As they strolled past the Beau Rivage retail shops, the Bermuda entourage called their trips to Biloxi and New Orleans casinos fact finding missions. The mayor of Hamilton Bermuda says gambling could be what gives new life to his city's aging waterfront.

"We've got one of the most beautiful waterfronts but at the moment we park cars underneath the passenger terminal so we're looking at demolishing those buildings and putting up a first class terminal building for our cruise ships," says Mayor Lawson Mapp.

Cruise ships bring people who like to gamble but the mayor says there's not very much of that in Bermuda, only unregulated slot machines in some of the businesses.
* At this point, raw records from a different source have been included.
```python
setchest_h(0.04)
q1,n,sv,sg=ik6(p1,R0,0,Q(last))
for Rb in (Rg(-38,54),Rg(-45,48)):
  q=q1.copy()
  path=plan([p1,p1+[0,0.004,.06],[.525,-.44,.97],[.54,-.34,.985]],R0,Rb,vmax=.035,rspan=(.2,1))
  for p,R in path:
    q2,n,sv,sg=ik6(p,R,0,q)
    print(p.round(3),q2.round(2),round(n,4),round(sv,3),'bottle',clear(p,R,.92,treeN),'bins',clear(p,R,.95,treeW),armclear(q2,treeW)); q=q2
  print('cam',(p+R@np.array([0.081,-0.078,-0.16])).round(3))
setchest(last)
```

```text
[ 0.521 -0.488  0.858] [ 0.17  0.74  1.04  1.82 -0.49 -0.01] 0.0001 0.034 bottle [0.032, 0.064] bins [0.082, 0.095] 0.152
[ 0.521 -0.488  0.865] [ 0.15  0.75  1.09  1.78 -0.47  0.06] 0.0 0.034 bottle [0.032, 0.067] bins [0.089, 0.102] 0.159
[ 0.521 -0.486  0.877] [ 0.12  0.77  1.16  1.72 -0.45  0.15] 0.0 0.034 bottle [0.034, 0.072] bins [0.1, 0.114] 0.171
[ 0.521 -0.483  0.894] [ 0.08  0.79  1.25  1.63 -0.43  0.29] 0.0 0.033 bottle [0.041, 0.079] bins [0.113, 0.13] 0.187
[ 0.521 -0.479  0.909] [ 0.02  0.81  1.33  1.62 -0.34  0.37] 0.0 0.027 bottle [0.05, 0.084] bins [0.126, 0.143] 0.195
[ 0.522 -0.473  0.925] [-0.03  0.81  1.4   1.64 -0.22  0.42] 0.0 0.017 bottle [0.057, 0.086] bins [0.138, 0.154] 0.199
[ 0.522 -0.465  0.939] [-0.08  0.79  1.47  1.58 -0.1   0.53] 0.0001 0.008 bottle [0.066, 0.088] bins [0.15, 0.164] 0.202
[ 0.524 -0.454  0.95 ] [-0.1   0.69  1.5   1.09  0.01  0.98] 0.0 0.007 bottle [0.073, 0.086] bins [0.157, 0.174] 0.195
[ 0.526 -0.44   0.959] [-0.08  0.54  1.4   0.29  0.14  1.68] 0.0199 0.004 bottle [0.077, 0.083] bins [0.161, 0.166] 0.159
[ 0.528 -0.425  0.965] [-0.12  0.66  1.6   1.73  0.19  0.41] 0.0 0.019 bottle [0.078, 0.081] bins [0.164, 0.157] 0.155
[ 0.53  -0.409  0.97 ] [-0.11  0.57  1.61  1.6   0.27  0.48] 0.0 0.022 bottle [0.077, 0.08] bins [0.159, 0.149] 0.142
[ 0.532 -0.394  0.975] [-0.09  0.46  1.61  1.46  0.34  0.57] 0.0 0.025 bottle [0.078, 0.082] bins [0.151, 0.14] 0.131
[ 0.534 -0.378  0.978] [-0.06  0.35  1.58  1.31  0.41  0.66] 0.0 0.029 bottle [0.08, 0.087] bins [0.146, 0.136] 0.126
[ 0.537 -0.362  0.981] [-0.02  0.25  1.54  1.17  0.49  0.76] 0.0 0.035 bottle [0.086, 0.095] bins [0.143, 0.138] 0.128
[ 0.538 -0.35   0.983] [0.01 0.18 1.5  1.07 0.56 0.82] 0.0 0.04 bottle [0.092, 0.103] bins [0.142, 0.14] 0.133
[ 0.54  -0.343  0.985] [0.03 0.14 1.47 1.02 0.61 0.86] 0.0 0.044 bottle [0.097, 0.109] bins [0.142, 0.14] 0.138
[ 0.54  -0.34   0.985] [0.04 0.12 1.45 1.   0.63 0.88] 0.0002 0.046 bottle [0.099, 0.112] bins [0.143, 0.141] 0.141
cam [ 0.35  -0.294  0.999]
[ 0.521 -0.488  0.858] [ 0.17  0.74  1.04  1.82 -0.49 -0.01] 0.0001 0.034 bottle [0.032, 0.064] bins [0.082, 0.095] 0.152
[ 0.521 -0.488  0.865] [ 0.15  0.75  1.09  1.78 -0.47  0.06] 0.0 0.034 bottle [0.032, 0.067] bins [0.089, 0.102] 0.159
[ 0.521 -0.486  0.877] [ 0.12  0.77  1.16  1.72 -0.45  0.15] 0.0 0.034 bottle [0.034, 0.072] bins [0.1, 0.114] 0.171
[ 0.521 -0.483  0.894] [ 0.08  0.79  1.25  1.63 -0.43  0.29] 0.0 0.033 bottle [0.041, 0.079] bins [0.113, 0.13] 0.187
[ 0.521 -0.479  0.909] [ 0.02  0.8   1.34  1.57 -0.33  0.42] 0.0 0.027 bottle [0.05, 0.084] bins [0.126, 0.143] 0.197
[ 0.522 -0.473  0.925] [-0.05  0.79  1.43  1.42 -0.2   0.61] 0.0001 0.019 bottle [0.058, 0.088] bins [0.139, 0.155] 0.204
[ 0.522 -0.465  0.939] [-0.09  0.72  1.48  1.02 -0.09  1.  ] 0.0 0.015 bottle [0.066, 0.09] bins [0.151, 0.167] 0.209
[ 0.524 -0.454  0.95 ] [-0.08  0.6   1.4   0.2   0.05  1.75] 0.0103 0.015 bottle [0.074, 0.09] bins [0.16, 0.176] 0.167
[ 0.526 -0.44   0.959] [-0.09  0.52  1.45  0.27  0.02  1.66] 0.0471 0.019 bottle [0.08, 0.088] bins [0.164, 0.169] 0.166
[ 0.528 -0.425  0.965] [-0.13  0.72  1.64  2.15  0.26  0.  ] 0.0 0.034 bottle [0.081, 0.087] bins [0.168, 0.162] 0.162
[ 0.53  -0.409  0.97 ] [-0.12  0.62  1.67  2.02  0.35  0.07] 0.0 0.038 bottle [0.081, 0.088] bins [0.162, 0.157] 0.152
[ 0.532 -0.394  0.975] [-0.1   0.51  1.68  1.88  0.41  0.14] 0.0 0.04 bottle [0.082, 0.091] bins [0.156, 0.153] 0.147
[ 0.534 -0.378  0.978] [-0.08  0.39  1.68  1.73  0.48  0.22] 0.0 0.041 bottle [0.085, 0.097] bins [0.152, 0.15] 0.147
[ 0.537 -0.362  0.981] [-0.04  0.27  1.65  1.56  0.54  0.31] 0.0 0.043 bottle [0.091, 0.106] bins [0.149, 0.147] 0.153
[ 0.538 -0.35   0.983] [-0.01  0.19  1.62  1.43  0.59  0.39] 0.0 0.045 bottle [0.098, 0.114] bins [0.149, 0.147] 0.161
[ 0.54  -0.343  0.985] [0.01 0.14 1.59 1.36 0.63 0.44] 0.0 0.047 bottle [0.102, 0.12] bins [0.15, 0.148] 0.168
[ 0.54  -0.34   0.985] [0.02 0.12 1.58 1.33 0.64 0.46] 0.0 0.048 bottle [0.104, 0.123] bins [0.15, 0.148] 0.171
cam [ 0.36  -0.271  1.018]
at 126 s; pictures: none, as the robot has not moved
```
The government is considering legalizing gambling this summer and that could mean a world of difference to the island economy.

Alderwoman Sonia Grant says, "Certainly it can enhance the overall tourism product that we have and if the government was to decide that gaming was to become legal on the first of July, 2004, certainly we see that as part of the revitalization of our tourism."

Biloxi attorney Michael Cavanaugh and Ed Markle, a New Orleans attorney, are the liaisons between the Bermuda visitors and the casinos.

"There's a lot of issues to be concerned with and they can have some good ideas so when they go back to Bermuda they can get input from all the different agencies," Cavanaugh says.

"We were looking for the same thing in Louisiana, finding ways and means to make money for the people, to increase the jobs, increase educational money and to find a way to solve our economic problems and I think that's what they're looking for," says Markle.

Their trip is short, but Mayor Mapp says, if given the chance, he looks forward to modeling casinos in his island paradise after those on the Mississippi Coast.